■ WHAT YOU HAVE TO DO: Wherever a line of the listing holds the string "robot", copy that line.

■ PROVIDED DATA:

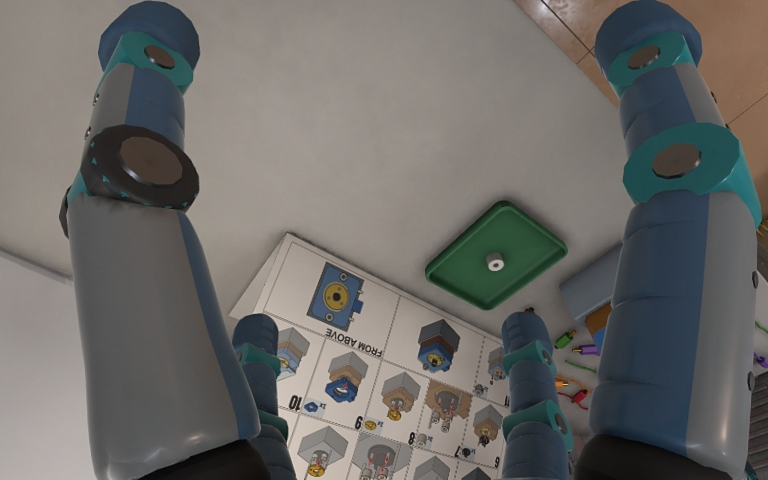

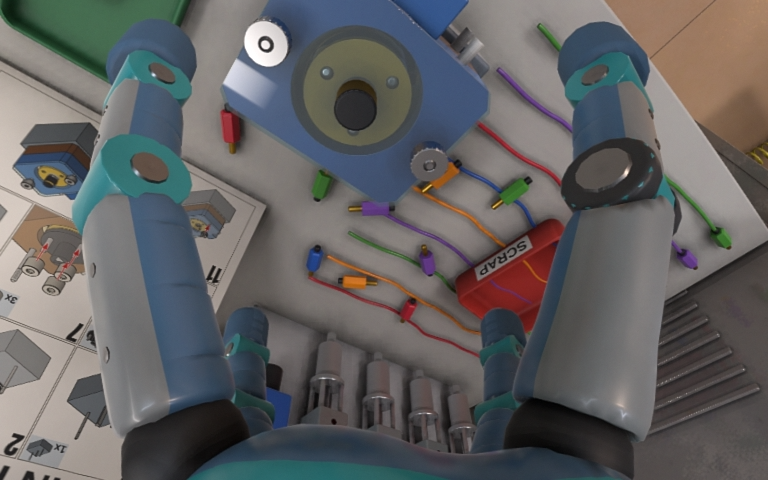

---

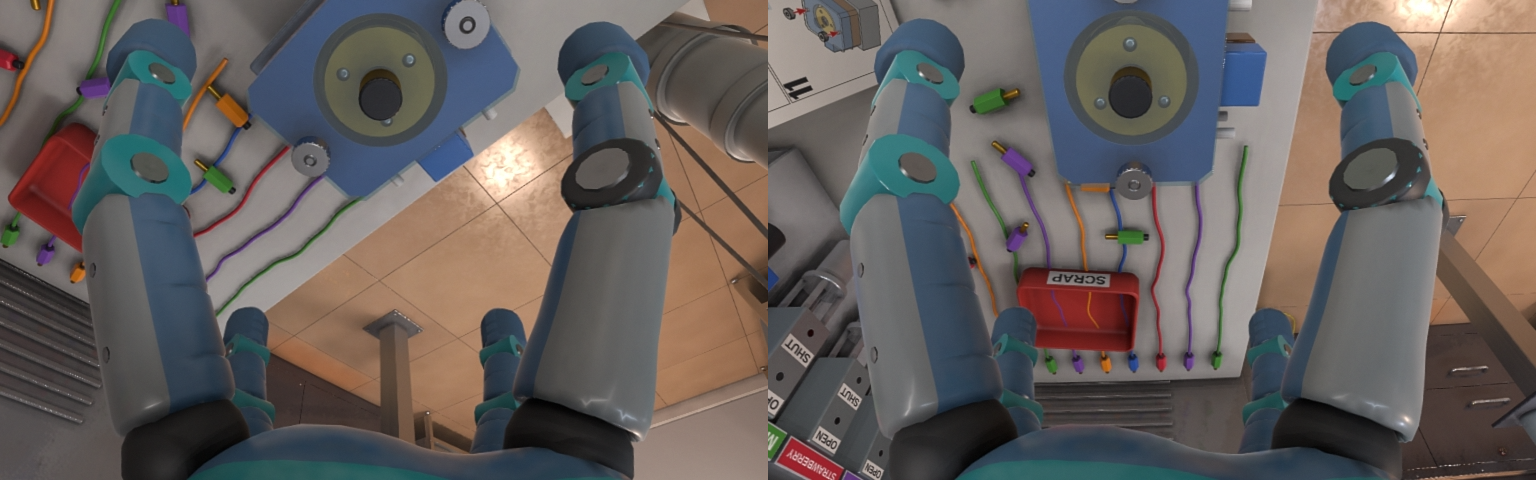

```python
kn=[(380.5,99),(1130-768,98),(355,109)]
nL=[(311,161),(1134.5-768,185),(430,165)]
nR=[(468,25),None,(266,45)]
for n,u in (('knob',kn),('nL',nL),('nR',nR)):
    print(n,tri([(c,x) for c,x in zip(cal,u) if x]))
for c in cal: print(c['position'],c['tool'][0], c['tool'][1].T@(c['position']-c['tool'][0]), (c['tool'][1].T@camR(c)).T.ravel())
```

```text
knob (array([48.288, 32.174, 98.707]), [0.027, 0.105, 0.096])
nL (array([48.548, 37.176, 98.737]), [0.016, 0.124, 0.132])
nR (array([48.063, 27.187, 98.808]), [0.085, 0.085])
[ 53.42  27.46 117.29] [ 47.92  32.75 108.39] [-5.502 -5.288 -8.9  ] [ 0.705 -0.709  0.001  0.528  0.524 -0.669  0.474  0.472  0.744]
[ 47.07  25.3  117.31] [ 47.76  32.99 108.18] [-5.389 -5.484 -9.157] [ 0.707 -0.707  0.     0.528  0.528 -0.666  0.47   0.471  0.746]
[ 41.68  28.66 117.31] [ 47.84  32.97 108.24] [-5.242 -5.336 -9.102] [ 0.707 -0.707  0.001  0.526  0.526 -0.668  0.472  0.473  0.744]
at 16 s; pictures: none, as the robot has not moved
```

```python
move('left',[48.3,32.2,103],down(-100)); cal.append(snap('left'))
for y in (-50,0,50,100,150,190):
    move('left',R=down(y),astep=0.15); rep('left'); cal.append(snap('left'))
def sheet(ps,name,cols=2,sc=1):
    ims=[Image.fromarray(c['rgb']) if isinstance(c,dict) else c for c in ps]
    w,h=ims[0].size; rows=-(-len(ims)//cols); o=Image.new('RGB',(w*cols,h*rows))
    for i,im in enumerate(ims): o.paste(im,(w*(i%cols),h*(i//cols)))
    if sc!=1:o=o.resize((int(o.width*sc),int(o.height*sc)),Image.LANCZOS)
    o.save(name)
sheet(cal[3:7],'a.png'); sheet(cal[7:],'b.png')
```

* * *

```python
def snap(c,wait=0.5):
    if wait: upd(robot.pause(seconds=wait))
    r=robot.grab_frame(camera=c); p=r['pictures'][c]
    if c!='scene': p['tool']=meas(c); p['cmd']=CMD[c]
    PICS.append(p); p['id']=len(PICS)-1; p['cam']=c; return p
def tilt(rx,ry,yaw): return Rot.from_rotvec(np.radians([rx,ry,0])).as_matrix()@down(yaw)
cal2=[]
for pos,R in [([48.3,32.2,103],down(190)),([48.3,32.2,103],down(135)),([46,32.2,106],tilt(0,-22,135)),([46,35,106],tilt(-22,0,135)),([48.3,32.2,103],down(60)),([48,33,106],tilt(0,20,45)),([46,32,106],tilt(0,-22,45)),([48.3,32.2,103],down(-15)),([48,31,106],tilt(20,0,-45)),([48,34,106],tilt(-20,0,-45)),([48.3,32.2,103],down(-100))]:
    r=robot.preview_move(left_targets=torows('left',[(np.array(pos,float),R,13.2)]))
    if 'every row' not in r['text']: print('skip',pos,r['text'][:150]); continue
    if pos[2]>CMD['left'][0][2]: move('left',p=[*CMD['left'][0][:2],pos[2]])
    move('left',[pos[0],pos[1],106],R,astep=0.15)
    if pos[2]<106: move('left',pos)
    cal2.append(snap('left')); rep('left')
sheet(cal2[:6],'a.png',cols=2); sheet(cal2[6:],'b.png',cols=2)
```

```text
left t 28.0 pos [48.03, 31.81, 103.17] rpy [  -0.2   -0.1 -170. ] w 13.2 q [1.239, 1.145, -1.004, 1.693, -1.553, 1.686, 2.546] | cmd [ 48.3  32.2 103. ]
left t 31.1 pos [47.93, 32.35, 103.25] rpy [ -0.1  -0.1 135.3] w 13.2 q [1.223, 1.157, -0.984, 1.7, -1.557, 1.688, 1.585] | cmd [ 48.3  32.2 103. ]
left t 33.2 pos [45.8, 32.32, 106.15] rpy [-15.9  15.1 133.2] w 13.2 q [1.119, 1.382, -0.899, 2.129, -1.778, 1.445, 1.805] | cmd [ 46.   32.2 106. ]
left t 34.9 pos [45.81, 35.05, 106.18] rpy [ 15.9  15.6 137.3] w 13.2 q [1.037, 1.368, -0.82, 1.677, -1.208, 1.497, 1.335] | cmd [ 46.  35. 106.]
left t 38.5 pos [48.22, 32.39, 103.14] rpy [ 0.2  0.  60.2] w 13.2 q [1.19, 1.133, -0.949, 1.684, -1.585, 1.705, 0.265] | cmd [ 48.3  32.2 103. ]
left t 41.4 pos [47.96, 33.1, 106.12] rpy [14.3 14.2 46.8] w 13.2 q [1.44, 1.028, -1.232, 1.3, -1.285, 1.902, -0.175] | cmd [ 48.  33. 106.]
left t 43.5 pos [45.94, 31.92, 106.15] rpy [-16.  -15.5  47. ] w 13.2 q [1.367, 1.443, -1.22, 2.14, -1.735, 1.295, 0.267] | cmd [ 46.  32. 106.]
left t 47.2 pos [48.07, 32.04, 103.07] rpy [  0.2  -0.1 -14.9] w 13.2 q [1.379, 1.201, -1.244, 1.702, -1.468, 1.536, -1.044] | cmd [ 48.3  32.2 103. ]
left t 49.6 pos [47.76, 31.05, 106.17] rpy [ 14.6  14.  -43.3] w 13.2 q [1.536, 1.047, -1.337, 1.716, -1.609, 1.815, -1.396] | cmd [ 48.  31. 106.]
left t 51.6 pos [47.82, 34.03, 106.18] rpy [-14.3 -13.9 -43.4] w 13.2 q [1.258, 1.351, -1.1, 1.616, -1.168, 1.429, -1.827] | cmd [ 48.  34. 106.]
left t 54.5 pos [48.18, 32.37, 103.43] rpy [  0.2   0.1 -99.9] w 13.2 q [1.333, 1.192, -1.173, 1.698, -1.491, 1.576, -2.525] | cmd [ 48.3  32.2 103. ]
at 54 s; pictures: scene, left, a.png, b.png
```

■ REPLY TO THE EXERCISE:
at 16 s; pictures: none, as the robot has not moved
    if wait: upd(robot.pause(seconds=wait))
    r=robot.grab_frame(camera=c); p=r['pictures'][c]
    r=robot.preview_move(left_targets=torows('left',[(np.array(pos,float),R,13.2)]))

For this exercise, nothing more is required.